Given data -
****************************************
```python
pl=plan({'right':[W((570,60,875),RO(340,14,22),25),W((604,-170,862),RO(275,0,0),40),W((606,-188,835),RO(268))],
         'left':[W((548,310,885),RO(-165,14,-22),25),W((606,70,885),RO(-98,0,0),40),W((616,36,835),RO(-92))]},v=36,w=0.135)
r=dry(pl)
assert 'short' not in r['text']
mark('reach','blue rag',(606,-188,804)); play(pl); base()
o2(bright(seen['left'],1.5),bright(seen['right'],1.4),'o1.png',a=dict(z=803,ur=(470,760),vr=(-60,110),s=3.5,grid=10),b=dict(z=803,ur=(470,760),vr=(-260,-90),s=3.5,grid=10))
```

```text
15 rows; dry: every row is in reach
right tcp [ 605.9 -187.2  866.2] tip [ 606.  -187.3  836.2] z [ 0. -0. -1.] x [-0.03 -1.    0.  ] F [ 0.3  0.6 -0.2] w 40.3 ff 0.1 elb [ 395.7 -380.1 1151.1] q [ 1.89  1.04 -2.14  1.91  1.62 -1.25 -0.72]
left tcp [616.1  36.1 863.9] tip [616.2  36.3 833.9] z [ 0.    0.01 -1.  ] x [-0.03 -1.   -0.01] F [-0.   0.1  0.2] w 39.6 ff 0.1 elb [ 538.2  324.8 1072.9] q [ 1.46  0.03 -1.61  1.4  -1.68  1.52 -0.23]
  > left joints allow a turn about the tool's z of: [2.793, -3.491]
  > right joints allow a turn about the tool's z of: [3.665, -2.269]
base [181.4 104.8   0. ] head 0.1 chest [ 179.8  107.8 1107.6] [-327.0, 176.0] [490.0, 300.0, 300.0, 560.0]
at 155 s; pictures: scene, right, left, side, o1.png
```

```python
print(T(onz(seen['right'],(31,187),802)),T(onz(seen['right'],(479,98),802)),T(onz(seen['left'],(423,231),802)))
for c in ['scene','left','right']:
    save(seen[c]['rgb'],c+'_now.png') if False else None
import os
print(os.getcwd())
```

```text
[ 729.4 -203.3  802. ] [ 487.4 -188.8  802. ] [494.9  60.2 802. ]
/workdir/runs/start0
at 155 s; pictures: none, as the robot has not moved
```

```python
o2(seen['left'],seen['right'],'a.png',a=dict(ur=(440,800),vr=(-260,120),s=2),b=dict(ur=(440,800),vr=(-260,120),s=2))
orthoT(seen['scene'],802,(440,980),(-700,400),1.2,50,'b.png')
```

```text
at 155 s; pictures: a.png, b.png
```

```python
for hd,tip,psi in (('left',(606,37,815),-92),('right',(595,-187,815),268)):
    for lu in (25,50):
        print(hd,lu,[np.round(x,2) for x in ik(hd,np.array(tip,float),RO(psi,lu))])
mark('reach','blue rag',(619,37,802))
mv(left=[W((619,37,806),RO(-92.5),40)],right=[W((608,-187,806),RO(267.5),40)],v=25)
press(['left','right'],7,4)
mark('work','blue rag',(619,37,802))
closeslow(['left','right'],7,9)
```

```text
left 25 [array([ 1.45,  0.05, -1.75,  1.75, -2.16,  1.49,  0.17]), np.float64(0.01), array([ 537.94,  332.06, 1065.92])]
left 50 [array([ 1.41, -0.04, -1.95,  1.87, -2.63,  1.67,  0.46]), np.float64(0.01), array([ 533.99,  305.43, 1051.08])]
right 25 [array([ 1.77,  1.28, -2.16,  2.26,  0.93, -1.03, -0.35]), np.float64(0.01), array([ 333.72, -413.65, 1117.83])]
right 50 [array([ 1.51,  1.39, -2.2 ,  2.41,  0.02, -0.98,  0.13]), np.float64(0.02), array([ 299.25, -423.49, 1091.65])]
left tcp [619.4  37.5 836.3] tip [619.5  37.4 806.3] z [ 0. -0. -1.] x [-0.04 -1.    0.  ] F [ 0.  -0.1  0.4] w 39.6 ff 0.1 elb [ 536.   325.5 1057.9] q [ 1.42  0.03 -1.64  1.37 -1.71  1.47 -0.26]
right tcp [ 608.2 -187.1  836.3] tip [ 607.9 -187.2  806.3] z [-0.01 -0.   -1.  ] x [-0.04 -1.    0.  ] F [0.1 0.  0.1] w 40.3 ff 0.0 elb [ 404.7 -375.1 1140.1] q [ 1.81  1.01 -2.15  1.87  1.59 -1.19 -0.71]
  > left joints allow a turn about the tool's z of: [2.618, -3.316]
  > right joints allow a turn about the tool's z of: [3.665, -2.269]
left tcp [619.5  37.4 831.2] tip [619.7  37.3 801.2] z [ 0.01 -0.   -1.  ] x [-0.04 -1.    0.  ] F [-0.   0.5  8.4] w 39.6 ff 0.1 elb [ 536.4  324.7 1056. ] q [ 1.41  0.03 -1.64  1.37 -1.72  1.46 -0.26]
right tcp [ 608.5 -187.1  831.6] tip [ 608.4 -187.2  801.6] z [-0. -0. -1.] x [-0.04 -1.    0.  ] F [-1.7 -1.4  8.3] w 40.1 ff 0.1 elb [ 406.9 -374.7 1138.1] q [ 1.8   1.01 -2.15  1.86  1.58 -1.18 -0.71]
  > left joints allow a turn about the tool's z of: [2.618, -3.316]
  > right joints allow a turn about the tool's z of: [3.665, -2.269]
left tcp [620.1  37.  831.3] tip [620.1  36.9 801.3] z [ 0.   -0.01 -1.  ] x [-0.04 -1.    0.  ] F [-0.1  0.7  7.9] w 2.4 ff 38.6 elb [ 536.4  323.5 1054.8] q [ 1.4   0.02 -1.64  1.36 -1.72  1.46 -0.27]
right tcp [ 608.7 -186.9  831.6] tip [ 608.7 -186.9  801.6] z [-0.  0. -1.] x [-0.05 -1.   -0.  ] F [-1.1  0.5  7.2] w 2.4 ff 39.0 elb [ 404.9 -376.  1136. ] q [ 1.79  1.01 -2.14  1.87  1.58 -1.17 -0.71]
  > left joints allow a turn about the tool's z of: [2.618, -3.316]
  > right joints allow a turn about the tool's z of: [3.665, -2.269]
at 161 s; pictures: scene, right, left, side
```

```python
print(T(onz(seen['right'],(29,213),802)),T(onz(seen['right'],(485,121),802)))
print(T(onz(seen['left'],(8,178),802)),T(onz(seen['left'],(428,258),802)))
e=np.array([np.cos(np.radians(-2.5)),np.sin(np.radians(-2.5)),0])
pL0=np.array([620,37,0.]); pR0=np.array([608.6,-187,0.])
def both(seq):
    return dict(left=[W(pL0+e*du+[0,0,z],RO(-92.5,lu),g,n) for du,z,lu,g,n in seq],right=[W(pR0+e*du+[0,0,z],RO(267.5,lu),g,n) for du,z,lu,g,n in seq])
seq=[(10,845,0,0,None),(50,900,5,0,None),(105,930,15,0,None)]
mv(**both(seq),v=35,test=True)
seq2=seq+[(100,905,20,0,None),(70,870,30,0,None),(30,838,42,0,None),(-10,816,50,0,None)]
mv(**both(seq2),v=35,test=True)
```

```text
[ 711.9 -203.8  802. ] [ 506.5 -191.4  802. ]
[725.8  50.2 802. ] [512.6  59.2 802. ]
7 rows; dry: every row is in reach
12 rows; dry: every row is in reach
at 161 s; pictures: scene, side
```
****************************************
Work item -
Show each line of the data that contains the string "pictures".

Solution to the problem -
at 155 s; pictures: scene, right, left, side, o1.png
at 155 s; pictures: none, as the robot has not moved
at 155 s; pictures: a.png, b.png
at 161 s; pictures: scene, right, left, side
at 161 s; pictures: scene, side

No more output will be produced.